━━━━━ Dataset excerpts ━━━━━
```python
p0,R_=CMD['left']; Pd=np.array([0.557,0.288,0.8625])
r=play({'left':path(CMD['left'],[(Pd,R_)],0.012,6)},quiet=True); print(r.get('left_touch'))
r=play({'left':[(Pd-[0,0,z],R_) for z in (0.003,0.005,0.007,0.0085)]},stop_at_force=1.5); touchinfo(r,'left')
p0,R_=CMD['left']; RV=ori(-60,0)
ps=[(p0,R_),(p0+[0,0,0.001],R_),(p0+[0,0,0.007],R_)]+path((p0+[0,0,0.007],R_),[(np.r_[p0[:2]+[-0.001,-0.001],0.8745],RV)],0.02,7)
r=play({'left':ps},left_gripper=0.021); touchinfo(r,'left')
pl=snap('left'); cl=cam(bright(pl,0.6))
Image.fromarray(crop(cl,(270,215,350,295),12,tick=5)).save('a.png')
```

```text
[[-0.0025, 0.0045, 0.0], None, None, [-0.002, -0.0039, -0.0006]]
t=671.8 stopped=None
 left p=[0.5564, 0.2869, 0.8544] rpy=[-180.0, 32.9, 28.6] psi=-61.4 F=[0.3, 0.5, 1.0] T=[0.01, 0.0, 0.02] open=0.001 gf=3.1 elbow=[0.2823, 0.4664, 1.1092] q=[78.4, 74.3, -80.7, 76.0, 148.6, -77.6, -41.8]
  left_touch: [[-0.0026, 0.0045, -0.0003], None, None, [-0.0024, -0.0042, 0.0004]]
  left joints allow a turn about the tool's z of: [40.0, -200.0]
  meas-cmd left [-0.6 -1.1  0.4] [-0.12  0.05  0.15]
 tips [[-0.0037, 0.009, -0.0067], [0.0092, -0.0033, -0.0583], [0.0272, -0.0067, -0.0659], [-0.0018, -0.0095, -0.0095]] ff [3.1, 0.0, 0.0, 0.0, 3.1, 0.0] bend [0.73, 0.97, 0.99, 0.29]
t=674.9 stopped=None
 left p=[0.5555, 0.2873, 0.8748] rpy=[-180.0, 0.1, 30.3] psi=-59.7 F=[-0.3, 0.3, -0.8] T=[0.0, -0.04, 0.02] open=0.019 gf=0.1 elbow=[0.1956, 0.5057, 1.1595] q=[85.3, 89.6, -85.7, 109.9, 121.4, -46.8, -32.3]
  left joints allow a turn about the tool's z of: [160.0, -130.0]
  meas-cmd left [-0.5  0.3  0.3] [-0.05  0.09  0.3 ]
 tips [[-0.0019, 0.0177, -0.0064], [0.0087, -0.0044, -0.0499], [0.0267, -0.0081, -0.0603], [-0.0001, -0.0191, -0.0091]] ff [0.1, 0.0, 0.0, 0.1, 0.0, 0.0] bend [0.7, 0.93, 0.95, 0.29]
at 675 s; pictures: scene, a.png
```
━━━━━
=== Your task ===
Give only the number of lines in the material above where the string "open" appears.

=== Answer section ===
2